You’d think that creating an email newsletter in WordPress would be easier in 2023. You’d think that a few years into the creator economy and the great Substack migration of 2020-2022, we’d have a pretty good solution for authoring an email newsletter in WordPress. Well, not really.
My goals: I’d love to write my email newsletter in the WordPress block editor and send it to my subscribers. I also want to archive my newsletters as a CPT that I can display on an archive page, with a decent design for individual issues. I’m really trying to embrace the IndieWeb principal of POSSE– creating everything inside my WordPress site and pushing out from there. Plus, with the WordPress iOS app no longer needing Jetpack, it felt like a good time to move even more stuff in-house.

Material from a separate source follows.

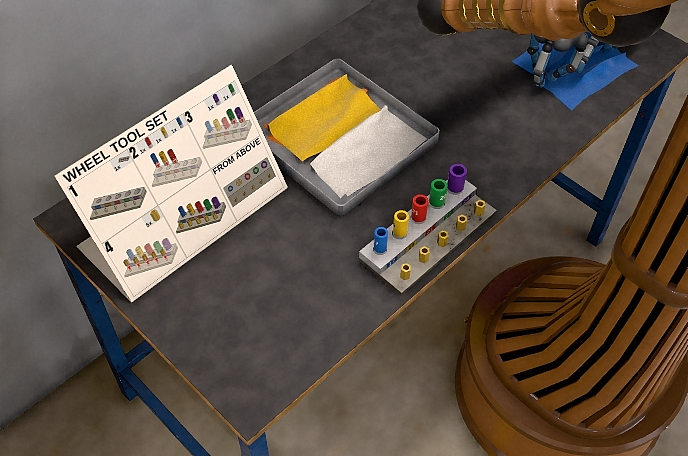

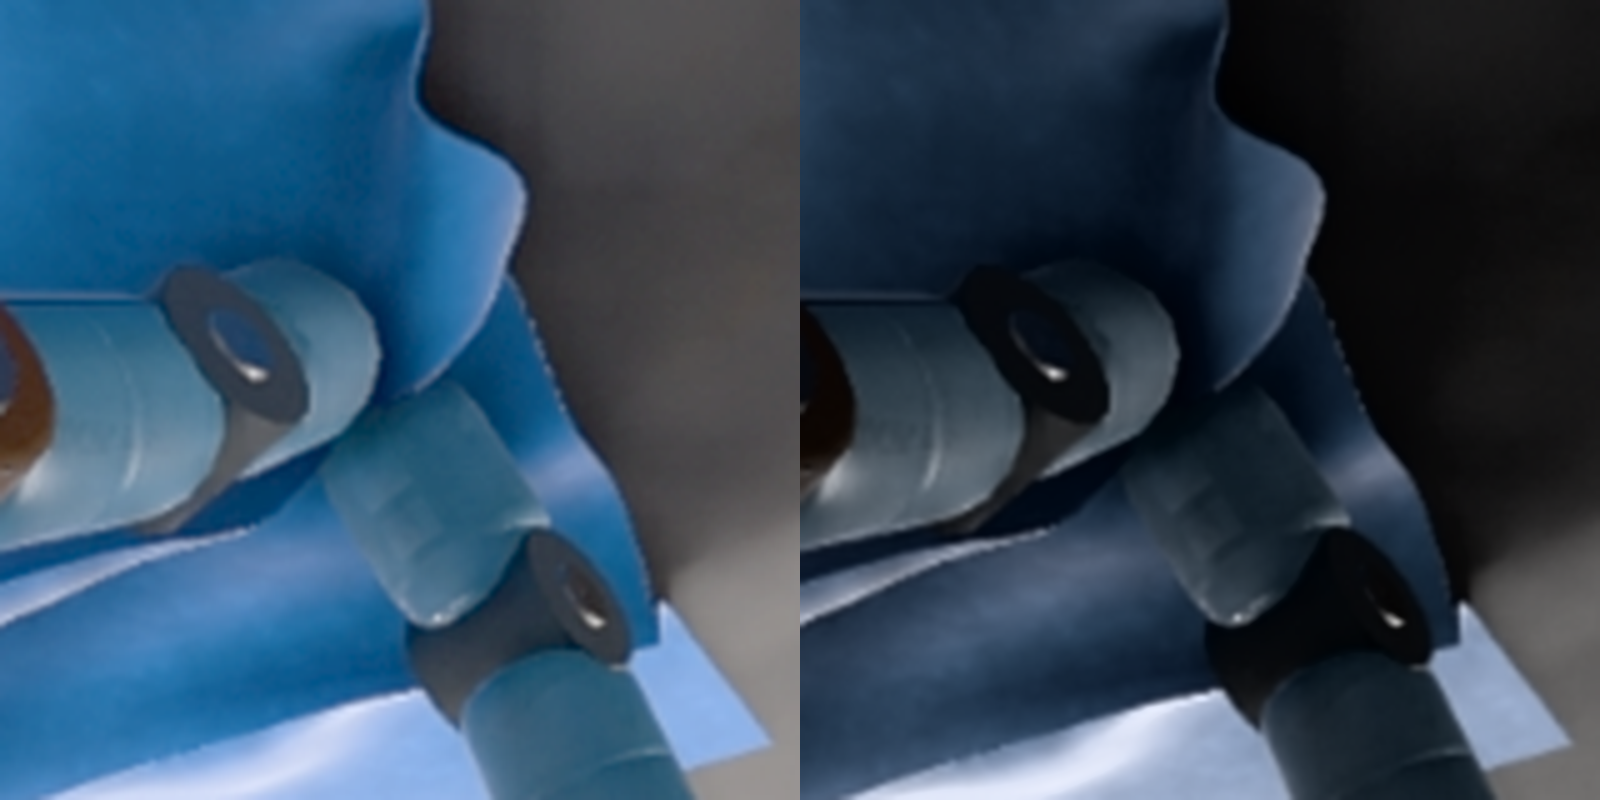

I’ve tried Jetpack (which just sends your latest post in a very ugly email) and MailChimp (just… no). Recently I’d been using a WordPress plugin called MailPoet. I believe I was on a free plan but had a free copy of the premium plugin installed.
The pros? MailPoet is all inside the WP dashboard. Plus, their free plan handled actually sending the email so there was no need to set up a separate service like SendGrid.
The cons? MailPoet does not use the block editor. It uses something that feels closer to an Elementor editor- it’s block-based but not nearly as fluid feeling as typing into the block editor. It created archive pages but they weren’t super easy to customize and design for. The whole experience just felt disappointing.
The next solution I looked at was Newsletter Glue, which I believe is much closer to what I wanted (design emails in the block editor, push to your email provider) but they don’t handle the actual email delivery. You have to work with a separate service, but they don’t work with ConvertKit (more on that later), which I planned to use.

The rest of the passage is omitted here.